Mas sabemos que hoje a música dele é ouvida,
quase que exclusivamente, pelas classes mais intelectualizadas
da população.
E há os paradoxos
acerca do cara.
Arnaldo é
um sujeito muito bacana e muito esquisito. Compõe
músicas lindas, que lembram canções
de roda, e, no entanto, as crianças não
conhecem tais canções (estou me referindo
à maioria das crianças) – quem ouvir
a canção “Num Dia”, do seu
último disco Qualquer,
que começa assim: “sujar o pé de
areia pra depois lavar na água / lavar o pé
na água pra depois sujar na areia...” vai
se pegar cantando e com vontade de brincar de roda.
A gente vira criança ouvindo isso. Uma batidinha
delicada no violão meio suingado, uma guitarrinha
não menos delicada com efeito “wah-wah”,
a ausência de percussão – que é
uma característica de todo esse álbum
– , e aquele cantar de gente boa que ele tem.
Digo uma coisa: comprem esse disco. É um investimento.
Mas se não tiver grana, fazer o que? Baixe, pô.
Ainda sobre crianças.
Quem ouvir o primeiro trabalho solo do Arnaldo –
o belíssimo Nome –
vai ter na canção “Cultura”
uma primorosa peça infantil. Trata-se de um reggae minimalista que começa com o singelo verso: “o
girino é o peixinho do sapo...” e vai por
aí, falando de vários bichos e utilizando-se
de uma didática da fantasia, quase que como um
Monteiro Lobato, uma Sylvia Orthof, ou algumas coisas
infantis da Clarisse Lispector. A maioria das
crianças não conhece o Arnaldo. A única
exceção nisso é “Velha Infância”,
com os Tribalistas. Por conta
de uma inclusão desta canção em
uma novela das oito, o público infantil ouviu
e cantou nos coros em festinhas escolares: “você
é assim, um sonho pra mim...”. Mesmo assim,
o trio formado com Marisa Monte e Carlinhos Brown, apesar
de muito ouvido, não foi tão visto. Mas
as crianças conhecem muito bem o Calipso,
cujas letras não são nem um pouco infantis.

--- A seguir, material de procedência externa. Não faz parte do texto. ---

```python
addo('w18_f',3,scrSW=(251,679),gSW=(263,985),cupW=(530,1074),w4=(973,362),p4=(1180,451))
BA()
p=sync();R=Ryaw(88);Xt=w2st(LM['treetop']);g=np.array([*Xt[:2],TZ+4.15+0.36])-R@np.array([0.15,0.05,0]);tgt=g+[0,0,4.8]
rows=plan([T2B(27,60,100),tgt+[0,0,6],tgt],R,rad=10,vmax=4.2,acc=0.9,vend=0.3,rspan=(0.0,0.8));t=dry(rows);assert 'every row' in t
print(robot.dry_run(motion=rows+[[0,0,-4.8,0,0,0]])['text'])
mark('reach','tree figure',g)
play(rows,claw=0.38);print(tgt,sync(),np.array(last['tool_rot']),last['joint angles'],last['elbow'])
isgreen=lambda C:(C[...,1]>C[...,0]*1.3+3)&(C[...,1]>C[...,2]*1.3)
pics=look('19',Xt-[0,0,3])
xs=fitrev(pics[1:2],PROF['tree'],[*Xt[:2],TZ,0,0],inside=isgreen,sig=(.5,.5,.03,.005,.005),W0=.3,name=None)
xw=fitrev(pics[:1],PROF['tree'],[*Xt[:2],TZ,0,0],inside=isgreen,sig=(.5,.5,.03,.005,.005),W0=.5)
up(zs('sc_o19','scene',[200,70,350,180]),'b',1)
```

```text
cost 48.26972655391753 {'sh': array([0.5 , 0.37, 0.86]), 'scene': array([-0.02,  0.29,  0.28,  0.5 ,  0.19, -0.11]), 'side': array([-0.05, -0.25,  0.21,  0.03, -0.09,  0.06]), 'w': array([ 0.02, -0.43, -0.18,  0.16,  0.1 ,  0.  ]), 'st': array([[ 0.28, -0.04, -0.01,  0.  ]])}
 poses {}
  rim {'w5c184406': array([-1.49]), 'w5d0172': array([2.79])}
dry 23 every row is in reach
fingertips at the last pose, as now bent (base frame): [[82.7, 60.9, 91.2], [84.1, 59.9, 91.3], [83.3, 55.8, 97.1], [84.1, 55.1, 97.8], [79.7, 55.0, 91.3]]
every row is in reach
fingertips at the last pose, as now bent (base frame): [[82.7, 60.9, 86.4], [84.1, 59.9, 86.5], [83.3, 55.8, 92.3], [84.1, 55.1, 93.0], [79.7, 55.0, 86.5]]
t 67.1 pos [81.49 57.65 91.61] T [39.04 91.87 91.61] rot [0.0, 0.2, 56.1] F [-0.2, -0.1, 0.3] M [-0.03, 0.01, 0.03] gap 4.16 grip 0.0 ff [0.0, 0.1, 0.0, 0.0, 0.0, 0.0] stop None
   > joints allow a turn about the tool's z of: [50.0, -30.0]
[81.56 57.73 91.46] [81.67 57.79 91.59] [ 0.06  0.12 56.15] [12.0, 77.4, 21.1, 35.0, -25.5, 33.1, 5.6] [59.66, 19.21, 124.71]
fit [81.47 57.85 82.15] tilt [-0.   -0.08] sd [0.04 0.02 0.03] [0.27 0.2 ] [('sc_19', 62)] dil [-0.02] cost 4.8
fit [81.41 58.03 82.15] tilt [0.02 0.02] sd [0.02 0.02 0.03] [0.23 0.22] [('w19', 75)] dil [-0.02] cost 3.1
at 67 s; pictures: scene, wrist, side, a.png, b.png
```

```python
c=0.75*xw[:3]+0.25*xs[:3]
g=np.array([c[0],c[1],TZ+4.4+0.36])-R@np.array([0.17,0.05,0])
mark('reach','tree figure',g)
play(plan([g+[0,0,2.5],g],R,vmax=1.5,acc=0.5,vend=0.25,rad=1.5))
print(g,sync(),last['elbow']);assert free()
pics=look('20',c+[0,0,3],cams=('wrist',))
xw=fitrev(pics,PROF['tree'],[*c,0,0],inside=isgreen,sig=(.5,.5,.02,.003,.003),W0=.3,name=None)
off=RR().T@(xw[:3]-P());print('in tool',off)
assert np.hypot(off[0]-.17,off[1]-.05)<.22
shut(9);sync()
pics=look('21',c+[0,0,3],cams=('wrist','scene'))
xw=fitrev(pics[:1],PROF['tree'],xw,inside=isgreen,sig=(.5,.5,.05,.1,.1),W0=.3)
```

Por outro lado, Arnaldo Antunes já foi muito
fundo no erotismo como o fez, por exemplo, no álbum Paradeiro , com a música
“Essa Mulher”, onde canta: “ela goza
com o sabonete, não precisa de você / ela
goza com a mão, não precisa do seu pau...”.
Só que tem o seguinte: nem cantando sacanagem
ele soa sensual. Está dizendo palavrões,
mas parece um sociólogo, um analista ou quase
um padre, quando faz isso. E acaba também não
mexendo com a libido feminina – o que é
quase um pré-requisito para um pop star. Ele
não tem fama de mulherengo como o público
feminino adora. Arnaldo não atiça o tesão
da maioria das mulheres. Isso é coisa de
gente boa. Puxa vida, Arnaldo Antunes só pode
ser gente boa. E gente boa geralmente não soa
sensual. E, logo, não vende. Se soa filosófico
não vende. Se soa intelectual ou erudito, não
vende. Pra juntar a isso, ele não é um
grande cantor, e sim um intérprete pras suas
próprias composições. E não
é um intérprete versátil, e tem
uma voz esquisita. Bem. Acho que depois de tantos anos
de carreira, o pessoal já deveria ter se acostumado
com a voz dele. Não foi difícil se acostumar
com as vozes nasais de Chico Buarque e Belchior. E,
na minha opinião, tem gente com voz muito desagradável
fazendo sucesso comercial por aí. E a dele, sinceramente,
eu acho muito interessante e agradável, apesar
de esquisita. Mas ele vende pouco – não
tem jeito. Ele vende pras classes A e (olhe lá)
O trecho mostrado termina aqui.